Not that any of Brooks' writing is entirely free of cliches or hackneyed phrasing and pacing. Her writing is suitable to the telling of a story but not for sketching a genuine moment in time or expressing an original vision of the past. She does not open anything up to her readers that is particularly new or beautifully acute and accurate. Nor is Brooks much good at character development: her figures tend to be just that, figures meant to represent a certain type of person or a certain place in time. Even her narrator is a flat and unbelievable structure (common to best sellers) and the narrator's mother and recently discovered father, even worse. Everything is in superlatives: uber-successful surgeon, famous and fabulous artist, most determined restorer of books with a PhD from Harvard (of course) willing to spend months and months learning how to make parchment (or grind berries or whatever), and yet the world's meanest mom (and youngest chair of the neurosurgery department) gives her not one damn iota of respect. Etc., etc. Subtlety is not one of Brooks' virtues: she likes to slam us over the head with her characters and the situations they find themselves in.

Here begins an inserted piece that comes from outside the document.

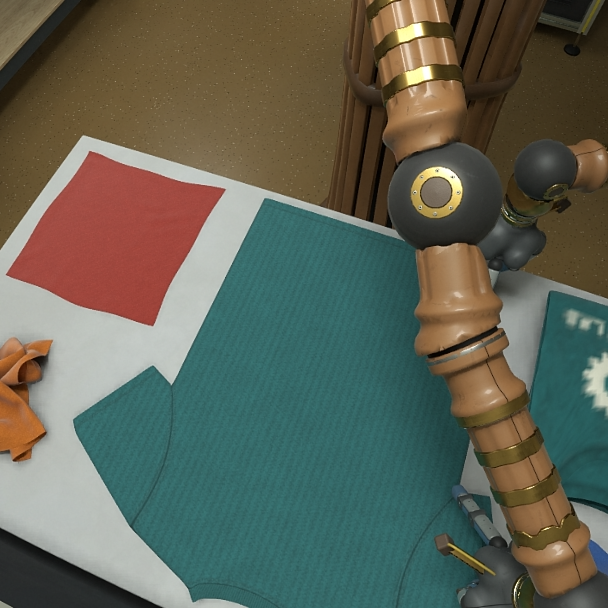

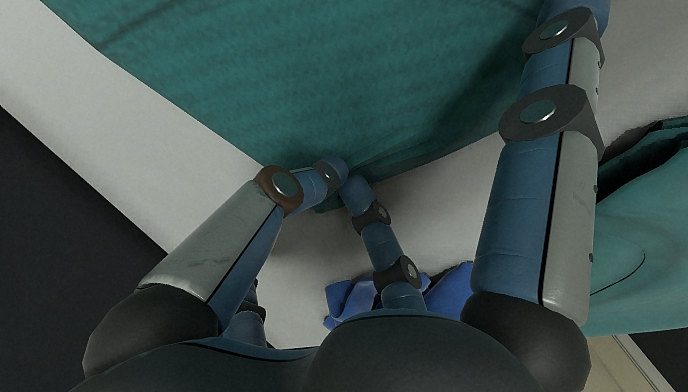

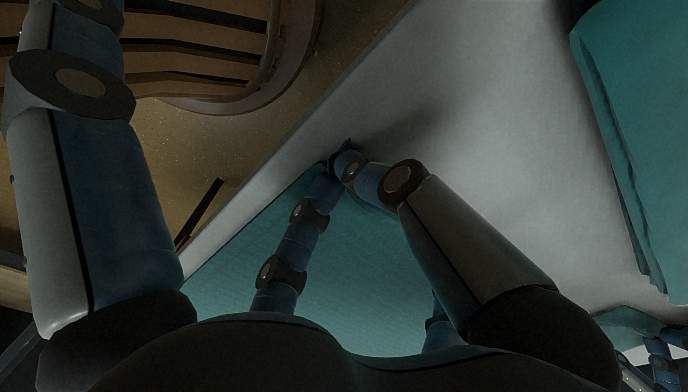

But Brooks is a fine historian and she gathers together a lot of good facts; she is a good story teller, capable of wrapping those acts in a drapery of fun and froth, or blood and gore. I would guess that the best chapters -- the ones most true and moving and fresh -- are based on her favorite, if not best, areas of research. She herself admits it is hard to tell again the story of Jewish persecution under the Nazis and she does not do a good job of it. In contrast, the initial chapter set in Sarajevo in 1996 was very real and alive, and I loved the chapter set in Seville in 1480 (although should not the setting have been Granada? That is were the Emir lived, and I believe Brooks is referring to the beautiful Alhambra which is in Granada and not in Seville, as the place where the slave girl is sent to paint the Emir's lover). Despite the gaff in location, that chapter was rendered with a lighter touch, and a richer emotional range (if we ignore the rape scene and the totally unbelievable lesbian interlude) than any of the other historical chapters. In addition, the heroine of that chapter actually seemed like a living and breathing person, not some Madame Tussaud wax figure.

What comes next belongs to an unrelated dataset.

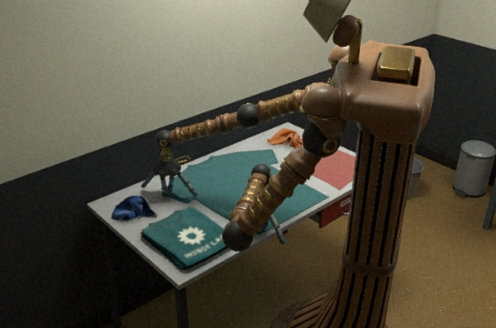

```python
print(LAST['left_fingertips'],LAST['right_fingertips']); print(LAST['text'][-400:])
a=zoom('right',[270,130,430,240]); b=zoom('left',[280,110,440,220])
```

Brooks' book has a good story. I wish she could have trusted all of us more to tell the story without telling us what we should think; I wish she could have given us more complex and real characters we could have identified with and cheered on; and I wish she had offered a fresh and meaningful observation into why we should not be burning books, but reading them. Her main characters profess to love books -- to be People of the Book -- but we never find out why.

For more reviews, go to www.readallday.org



5 out of 5 stars As mesmerizing as the cover art   January 1, 2009
This book is the author's best book. As with her other books, her voice immediately immerses the reader in the story. But the strength of the story interwoven among the story of the prior book's owners is a wonderful creative flair that Ms. Brooks has not previously shown us. Read this to find out what has happened to the previous book owners, the history of Jewish people in Southern Europe, and an interesting Australian rare book expert.